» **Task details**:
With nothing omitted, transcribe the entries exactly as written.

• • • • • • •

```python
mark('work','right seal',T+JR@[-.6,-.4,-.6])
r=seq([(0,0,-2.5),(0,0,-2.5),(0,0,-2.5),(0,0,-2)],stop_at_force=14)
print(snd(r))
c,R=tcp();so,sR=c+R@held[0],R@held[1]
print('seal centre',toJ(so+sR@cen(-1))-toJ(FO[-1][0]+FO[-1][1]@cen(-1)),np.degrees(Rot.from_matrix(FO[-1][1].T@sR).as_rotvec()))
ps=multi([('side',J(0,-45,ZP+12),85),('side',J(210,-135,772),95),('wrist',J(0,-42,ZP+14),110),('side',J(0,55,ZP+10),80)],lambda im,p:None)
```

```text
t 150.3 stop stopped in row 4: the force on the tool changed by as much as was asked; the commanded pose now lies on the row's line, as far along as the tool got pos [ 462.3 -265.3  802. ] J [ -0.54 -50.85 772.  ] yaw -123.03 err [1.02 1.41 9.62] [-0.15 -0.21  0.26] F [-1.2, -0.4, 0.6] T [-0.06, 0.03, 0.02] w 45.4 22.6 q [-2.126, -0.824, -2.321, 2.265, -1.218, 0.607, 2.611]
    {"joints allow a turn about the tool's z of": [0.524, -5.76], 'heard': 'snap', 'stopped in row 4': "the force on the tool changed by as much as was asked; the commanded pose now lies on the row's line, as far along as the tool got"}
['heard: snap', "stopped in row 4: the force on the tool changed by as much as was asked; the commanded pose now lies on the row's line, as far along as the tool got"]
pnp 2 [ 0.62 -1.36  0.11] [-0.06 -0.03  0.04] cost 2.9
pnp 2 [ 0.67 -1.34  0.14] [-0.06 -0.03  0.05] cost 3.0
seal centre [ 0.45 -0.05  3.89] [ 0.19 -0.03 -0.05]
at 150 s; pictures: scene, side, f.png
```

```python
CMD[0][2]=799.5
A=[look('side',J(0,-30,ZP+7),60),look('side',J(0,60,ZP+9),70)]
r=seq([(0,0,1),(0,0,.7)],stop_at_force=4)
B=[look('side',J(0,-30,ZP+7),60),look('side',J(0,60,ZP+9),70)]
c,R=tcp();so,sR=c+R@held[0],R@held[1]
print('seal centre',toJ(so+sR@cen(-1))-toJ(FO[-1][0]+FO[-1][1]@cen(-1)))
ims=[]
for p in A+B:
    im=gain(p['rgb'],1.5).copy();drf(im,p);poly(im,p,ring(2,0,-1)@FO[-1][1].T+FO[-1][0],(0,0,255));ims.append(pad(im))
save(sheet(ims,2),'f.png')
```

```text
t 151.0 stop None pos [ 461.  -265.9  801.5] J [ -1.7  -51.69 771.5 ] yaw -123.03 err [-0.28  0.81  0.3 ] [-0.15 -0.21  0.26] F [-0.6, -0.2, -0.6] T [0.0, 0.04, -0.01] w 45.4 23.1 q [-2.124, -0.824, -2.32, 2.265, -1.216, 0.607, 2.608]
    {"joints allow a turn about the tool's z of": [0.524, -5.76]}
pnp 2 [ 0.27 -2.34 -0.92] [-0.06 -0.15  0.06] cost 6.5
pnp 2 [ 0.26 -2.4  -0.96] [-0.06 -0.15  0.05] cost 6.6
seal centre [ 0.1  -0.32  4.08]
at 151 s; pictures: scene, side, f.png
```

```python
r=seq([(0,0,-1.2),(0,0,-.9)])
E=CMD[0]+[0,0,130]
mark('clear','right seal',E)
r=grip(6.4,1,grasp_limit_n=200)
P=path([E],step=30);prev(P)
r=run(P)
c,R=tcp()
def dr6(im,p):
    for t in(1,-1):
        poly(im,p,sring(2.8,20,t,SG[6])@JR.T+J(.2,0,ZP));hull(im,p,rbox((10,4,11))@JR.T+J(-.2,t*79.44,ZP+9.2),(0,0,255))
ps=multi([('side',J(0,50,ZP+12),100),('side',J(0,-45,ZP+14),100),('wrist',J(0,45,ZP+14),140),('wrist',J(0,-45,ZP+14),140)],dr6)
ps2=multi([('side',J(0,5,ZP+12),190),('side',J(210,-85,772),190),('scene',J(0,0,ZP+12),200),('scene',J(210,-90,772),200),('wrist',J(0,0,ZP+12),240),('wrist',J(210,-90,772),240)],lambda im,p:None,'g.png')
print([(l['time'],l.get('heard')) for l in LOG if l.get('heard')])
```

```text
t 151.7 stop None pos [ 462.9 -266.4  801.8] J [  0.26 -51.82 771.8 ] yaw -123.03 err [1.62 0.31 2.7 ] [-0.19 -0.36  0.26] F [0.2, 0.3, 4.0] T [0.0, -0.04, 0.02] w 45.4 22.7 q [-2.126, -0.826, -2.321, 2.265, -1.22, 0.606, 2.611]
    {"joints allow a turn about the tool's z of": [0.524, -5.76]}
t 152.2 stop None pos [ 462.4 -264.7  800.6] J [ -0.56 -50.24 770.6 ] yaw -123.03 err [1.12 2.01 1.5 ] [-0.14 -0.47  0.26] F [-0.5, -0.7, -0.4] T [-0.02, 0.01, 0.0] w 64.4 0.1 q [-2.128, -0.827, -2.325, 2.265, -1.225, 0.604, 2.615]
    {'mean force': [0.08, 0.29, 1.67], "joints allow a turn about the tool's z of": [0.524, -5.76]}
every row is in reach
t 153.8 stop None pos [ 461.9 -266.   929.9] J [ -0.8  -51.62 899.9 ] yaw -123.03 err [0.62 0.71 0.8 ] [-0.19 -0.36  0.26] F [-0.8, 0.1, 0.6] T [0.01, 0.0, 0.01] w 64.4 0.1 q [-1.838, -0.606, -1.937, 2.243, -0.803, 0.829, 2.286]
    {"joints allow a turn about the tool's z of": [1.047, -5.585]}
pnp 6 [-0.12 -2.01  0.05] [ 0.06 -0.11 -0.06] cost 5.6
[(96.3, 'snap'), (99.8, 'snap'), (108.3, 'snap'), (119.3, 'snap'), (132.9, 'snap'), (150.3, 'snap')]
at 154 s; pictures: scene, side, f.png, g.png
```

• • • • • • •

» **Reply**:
```python
mark('work','right seal',T+JR@[-.6,-.4,-.6])
r=seq([(0,0,-2.5),(0,0,-2.5),(0,0,-2.5),(0,0,-2)],stop_at_force=14)
print(snd(r))
c,R=tcp();so,sR=c+R@held[0],R@held[1]
print('seal centre',toJ(so+sR@cen(-1))-toJ(FO[-1][0]+FO[-1][1]@cen(-1)),np.degrees(Rot.from_matrix(FO[-1][1].T@sR).as_rotvec()))
ps=multi([('side',J(0,-45,ZP+12),85),('side',J(210,-135,772),95),('wrist',J(0,-42,ZP+14),110),('side',J(0,55,ZP+10),80)],lambda im,p:None)
```

```text
t 150.3 stop stopped in row 4: the force on the tool changed by as much as was asked; the commanded pose now lies on the row's line, as far along as the tool got pos [ 462.3 -265.3  802. ] J [ -0.54 -50.85 772.  ] yaw -123.03 err [1.02 1.41 9.62] [-0.15 -0.21  0.26] F [-1.2, -0.4, 0.6] T [-0.06, 0.03, 0.02] w 45.4 22.6 q [-2.126, -0.824, -2.321, 2.265, -1.218, 0.607, 2.611]
    {"joints allow a turn about the tool's z of": [0.524, -5.76], 'heard': 'snap', 'stopped in row 4': "the force on the tool changed by as much as was asked; the commanded pose now lies on the row's line, as far along as the tool got"}
['heard: snap', "stopped in row 4: the force on the tool changed by as much as was asked; the commanded pose now lies on the row's line, as far along as the tool got"]
pnp 2 [ 0.62 -1.36  0.11] [-0.06 -0.03  0.04] cost 2.9
pnp 2 [ 0.67 -1.34  0.14] [-0.06 -0.03  0.05] cost 3.0
seal centre [ 0.45 -0.05  3.89] [ 0.19 -0.03 -0.05]
at 150 s; pictures: scene, side, f.png
```

```python
CMD[0][2]=799.5
A=[look('side',J(0,-30,ZP+7),60),look('side',J(0,60,ZP+9),70)]
r=seq([(0,0,1),(0,0,.7)],stop_at_force=4)
B=[look('side',J(0,-30,ZP+7),60),look('side',J(0,60,ZP+9),70)]
c,R=tcp();so,sR=c+R@held[0],R@held[1]
print('seal centre',toJ(so+sR@cen(-1))-toJ(FO[-1][0]+FO[-1][1]@cen(-1)))
ims=[]
for p in A+B:
    im=gain(p['rgb'],1.5).copy();drf(im,p);poly(im,p,ring(2,0,-1)@FO[-1][1].T+FO[-1][0],(0,0,255));ims.append(pad(im))
save(sheet(ims,2),'f.png')
```

```text
t 151.0 stop None pos [ 461.  -265.9  801.5] J [ -1.7  -51.69 771.5 ] yaw -123.03 err [-0.28  0.81  0.3 ] [-0.15 -0.21  0.26] F [-0.6, -0.2, -0.6] T [0.0, 0.04, -0.01] w 45.4 23.1 q [-2.124, -0.824, -2.32, 2.265, -1.216, 0.607, 2.608]
    {"joints allow a turn about the tool's z of": [0.524, -5.76]}
pnp 2 [ 0.27 -2.34 -0.92] [-0.06 -0.15  0.06] cost 6.5
pnp 2 [ 0.26 -2.4  -0.96] [-0.06 -0.15  0.05] cost 6.6
seal centre [ 0.1  -0.32  4.08]
at 151 s; pictures: scene, side, f.png
```

```python
r=seq([(0,0,-1.2),(0,0,-.9)])
E=CMD[0]+[0,0,130]
mark('clear','right seal',E)
r=grip(6.4,1,grasp_limit_n=200)
P=path([E],step=30);prev(P)
r=run(P)
c,R=tcp()
def dr6(im,p):
    for t in(1,-1):
        poly(im,p,sring(2.8,20,t,SG[6])@JR.T+J(.2,0,ZP));hull(im,p,rbox((10,4,11))@JR.T+J(-.2,t*79.44,ZP+9.2),(0,0,255))
ps=multi([('side',J(0,50,ZP+12),100),('side',J(0,-45,ZP+14),100),('wrist',J(0,45,ZP+14),140),('wrist',J(0,-45,ZP+14),140)],dr6)
ps2=multi([('side',J(0,5,ZP+12),190),('side',J(210,-85,772),190),('scene',J(0,0,ZP+12),200),('scene',J(210,-90,772),200),('wrist',J(0,0,ZP+12),240),('wrist',J(210,-90,772),240)],lambda im,p:None,'g.png')
print([(l['time'],l.get('heard')) for l in LOG if l.get('heard')])
```

```text
t 151.7 stop None pos [ 462.9 -266.4  801.8] J [  0.26 -51.82 771.8 ] yaw -123.03 err [1.62 0.31 2.7 ] [-0.19 -0.36  0.26] F [0.2, 0.3, 4.0] T [0.0, -0.04, 0.02] w 45.4 22.7 q [-2.126, -0.826, -2.321, 2.265, -1.22, 0.606, 2.611]
    {"joints allow a turn about the tool's z of": [0.524, -5.76]}
t 152.2 stop None pos [ 462.4 -264.7  800.6] J [ -0.56 -50.24 770.6 ] yaw -123.03 err [1.12 2.01 1.5 ] [-0.14 -0.47  0.26] F [-0.5, -0.7, -0.4] T [-0.02, 0.01, 0.0] w 64.4 0.1 q [-2.128, -0.827, -2.325, 2.265, -1.225, 0.604, 2.615]
    {'mean force': [0.08, 0.29, 1.67], "joints allow a turn about the tool's z of": [0.524, -5.76]}
every row is in reach
t 153.8 stop None pos [ 461.9 -266.   929.9] J [ -0.8  -51.62 899.9 ] yaw -123.03 err [0.62 0.71 0.8 ] [-0.19 -0.36  0.26] F [-0.8, 0.1, 0.6] T [0.01, 0.0, 0.01] w 64.4 0.1 q [-1.838, -0.606, -1.937, 2.243, -0.803, 0.829, 2.286]
    {"joints allow a turn about the tool's z of": [1.047, -5.585]}
pnp 6 [-0.12 -2.01  0.05] [ 0.06 -0.11 -0.06] cost 5.6
[(96.3, 'snap'), (99.8, 'snap'), (108.3, 'snap'), (119.3, 'snap'), (132.9, 'snap'), (150.3, 'snap')]
at 154 s; pictures: scene, side, f.png, g.png
```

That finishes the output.